To this end, she says, responsibility should be placed on an accounting officer who should ensure that the funds authorized for withdrawal by the CoB are aligned with the schedule of payments supporting the requests.

“This will ensure that payments mirror the approval, thus avoiding pending bills and misdirection of funds,” notes the CoB.

The CoB has also developed draft regulations for approval by parliament but due to budgetary constraints, public participation, a legal requirement under the Statutory Instruments Act of 2013, is yet to be undertaken on them.

The draft regulations come after the Senate annulled the 2021 regulations despite being approved by the Delegated Legislation Committee of the National Assembly on January 27, 2022.

“The reasons advanced by the Senate for annulment were that the regulations had not fully captured the comments of the National Treasury received after publication of the regulations and that the penalties proposed in the regulations were not deterrent.”

According to the CoB, the annulled regulations had not addressed the pending bills challenges and the investigative powers of other government agencies like the Ethics and Anti-Corruption Commission (EACC).

“The issues raised by the Senate cannot be addressed and legislated upon in regulations.
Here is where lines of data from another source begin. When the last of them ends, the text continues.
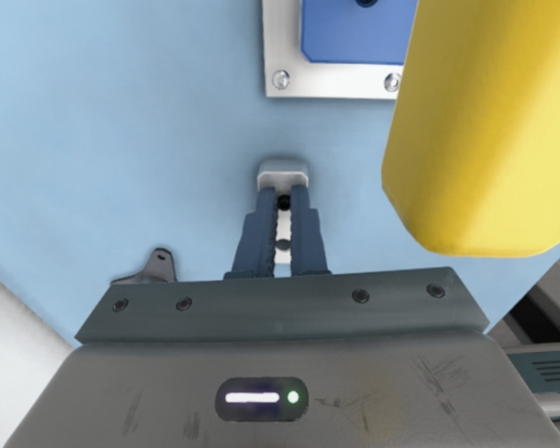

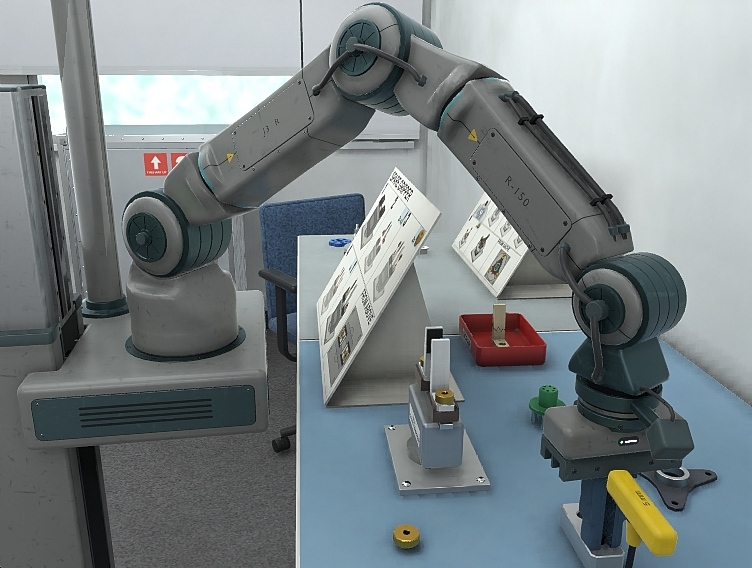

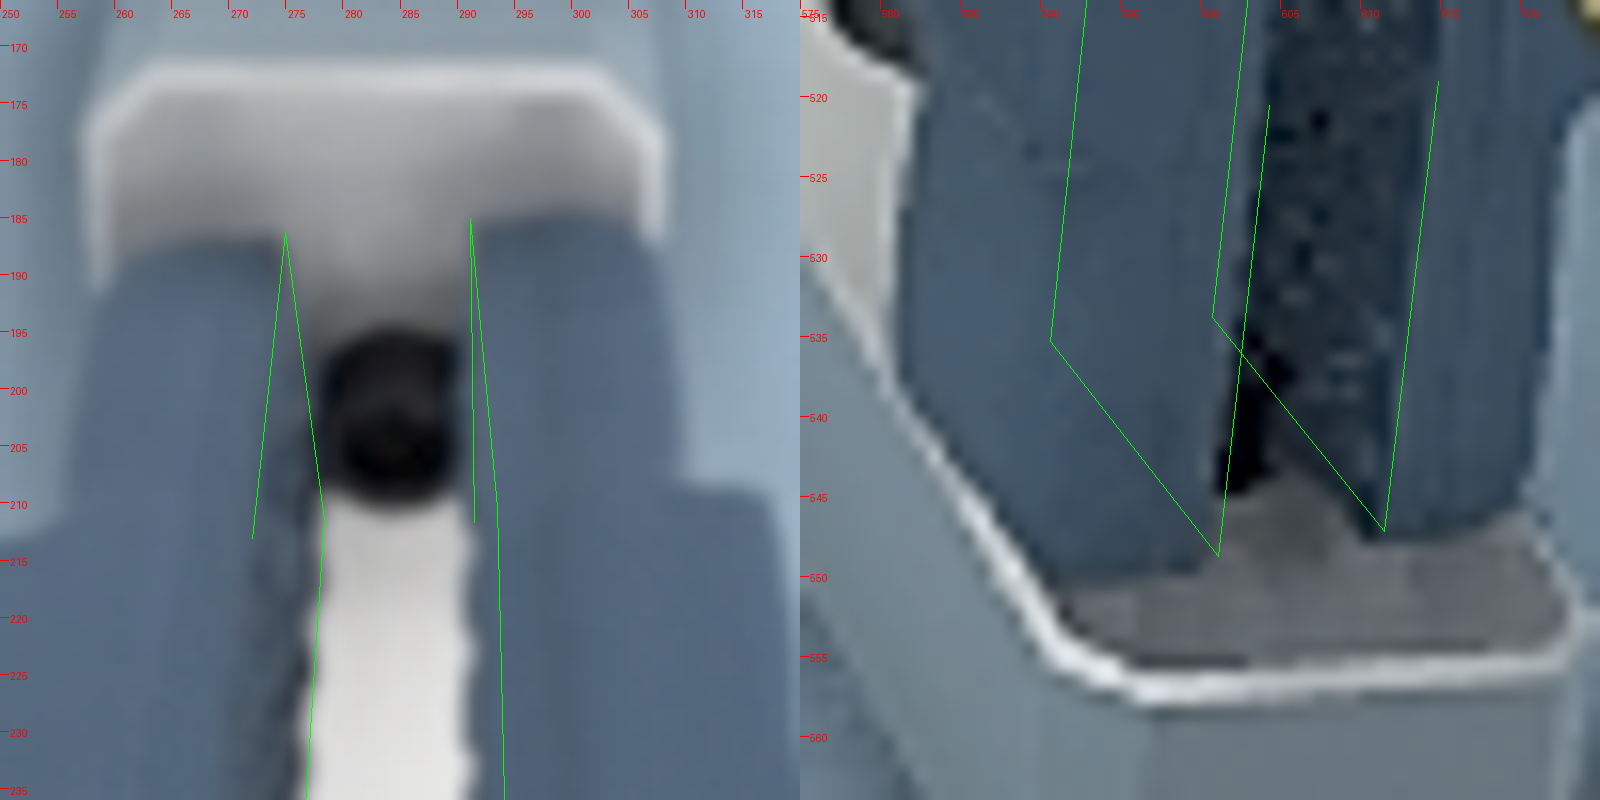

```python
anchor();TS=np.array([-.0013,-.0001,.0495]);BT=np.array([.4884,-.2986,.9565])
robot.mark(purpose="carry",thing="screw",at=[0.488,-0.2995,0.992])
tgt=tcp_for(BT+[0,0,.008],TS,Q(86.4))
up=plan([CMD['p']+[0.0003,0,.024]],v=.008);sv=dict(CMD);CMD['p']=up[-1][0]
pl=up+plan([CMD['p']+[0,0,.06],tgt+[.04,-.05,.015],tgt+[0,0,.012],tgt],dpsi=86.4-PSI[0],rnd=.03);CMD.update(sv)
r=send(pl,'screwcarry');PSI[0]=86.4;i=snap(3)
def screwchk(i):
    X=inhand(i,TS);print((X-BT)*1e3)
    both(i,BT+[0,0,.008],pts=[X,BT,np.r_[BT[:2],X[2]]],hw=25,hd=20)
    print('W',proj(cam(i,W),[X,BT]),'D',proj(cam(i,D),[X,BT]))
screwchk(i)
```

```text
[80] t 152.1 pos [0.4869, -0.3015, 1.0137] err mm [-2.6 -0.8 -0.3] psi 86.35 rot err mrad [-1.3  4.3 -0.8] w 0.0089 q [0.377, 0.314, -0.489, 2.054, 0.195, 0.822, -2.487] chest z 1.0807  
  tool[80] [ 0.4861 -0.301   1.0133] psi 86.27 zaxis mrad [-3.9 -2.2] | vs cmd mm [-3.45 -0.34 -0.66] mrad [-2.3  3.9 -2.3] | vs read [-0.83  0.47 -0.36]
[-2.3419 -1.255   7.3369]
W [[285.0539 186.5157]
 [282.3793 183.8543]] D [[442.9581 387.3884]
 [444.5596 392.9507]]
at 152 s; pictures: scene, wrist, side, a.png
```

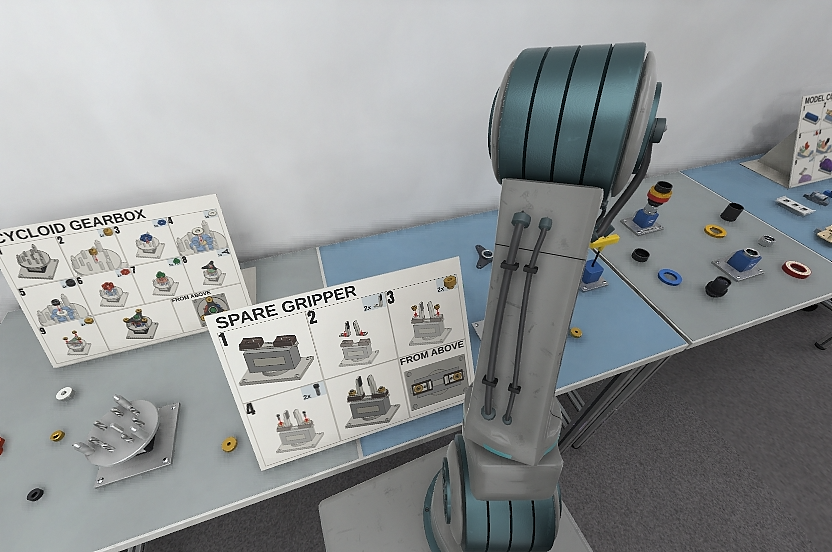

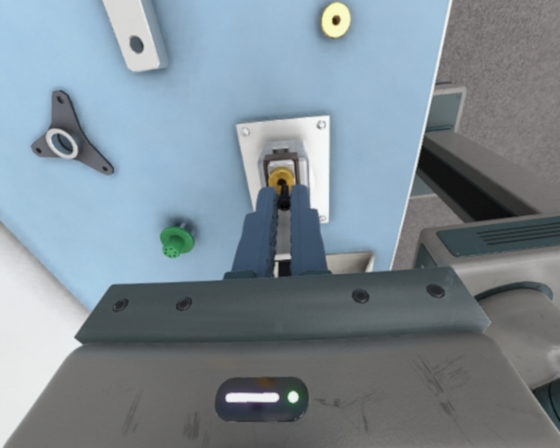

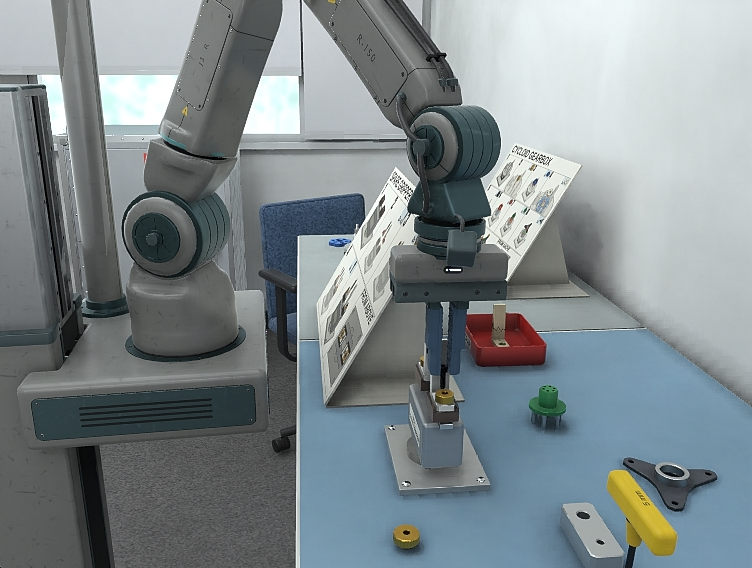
The CoB Act needs to be amended to address those concerns and other identified gaps that impeded the effective execution of the CoB’s functions.”
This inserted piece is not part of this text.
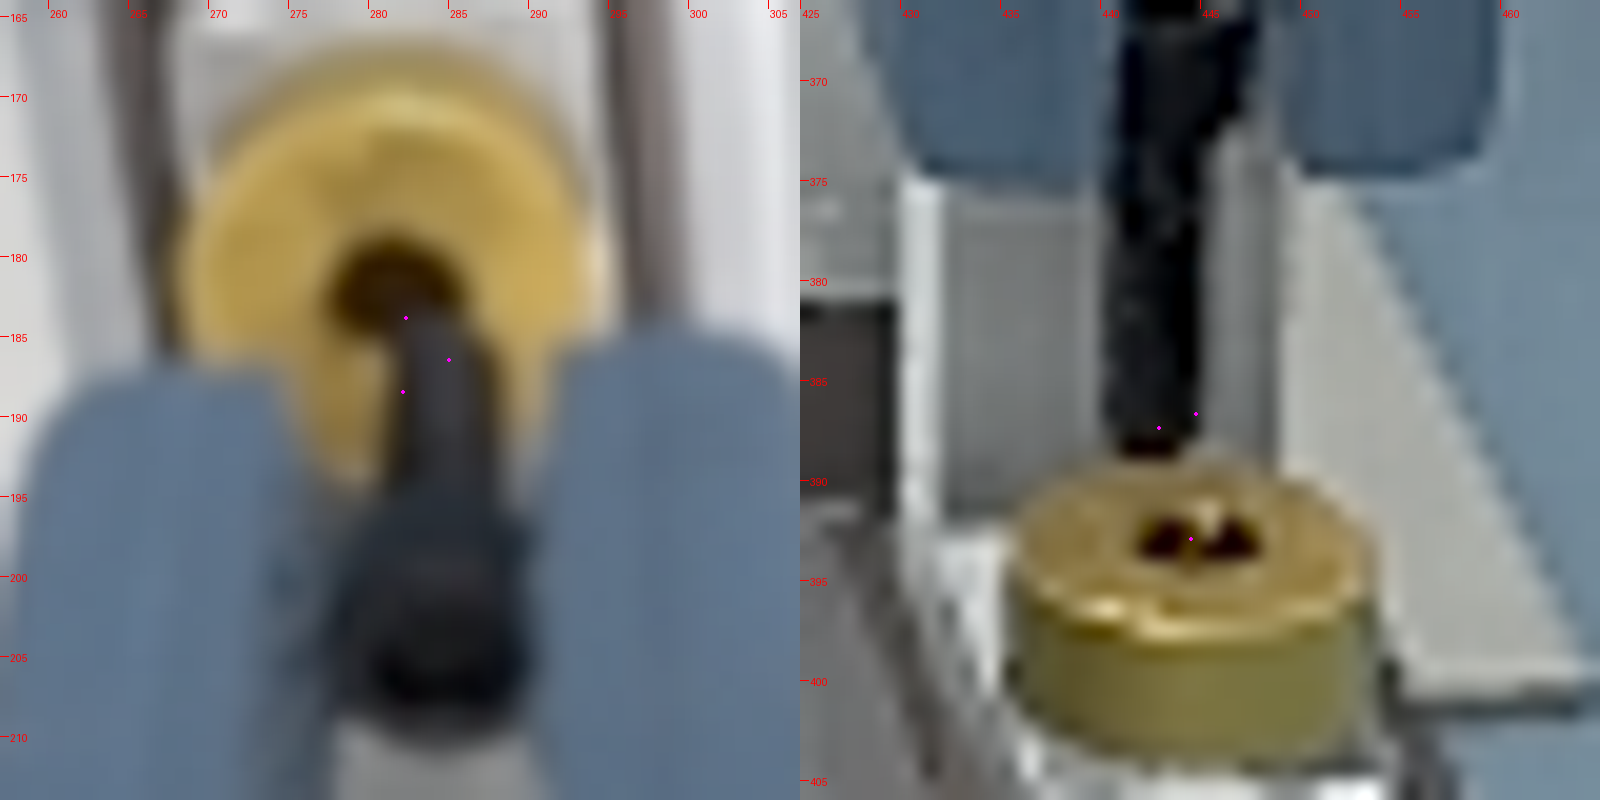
Dr Nyakang’o has also decried the lack of clear timelines to adopt the report of the CoB by the National Assembly which she says has hampered her office in the discharge of its mandate.

“This so because her office is not in a position to track the implementation of the recommendations.”

Article 228 (6) of the constitution and section 9 of the CoB Act require the CoB to submit a report on budget implementation to parliament every four months.

Section 68 (4) of the Public Finance Management Act provides that the National Assembly shall adopt the report by the CoB.

After that, the relevant accounting officers shall prepare a report to the National Assembly with a copy of the CoB on the measures taken to implement the CoB’s recommendations.

This means that the recommendations of the CoB only become binding upon adoption by the National Assembly.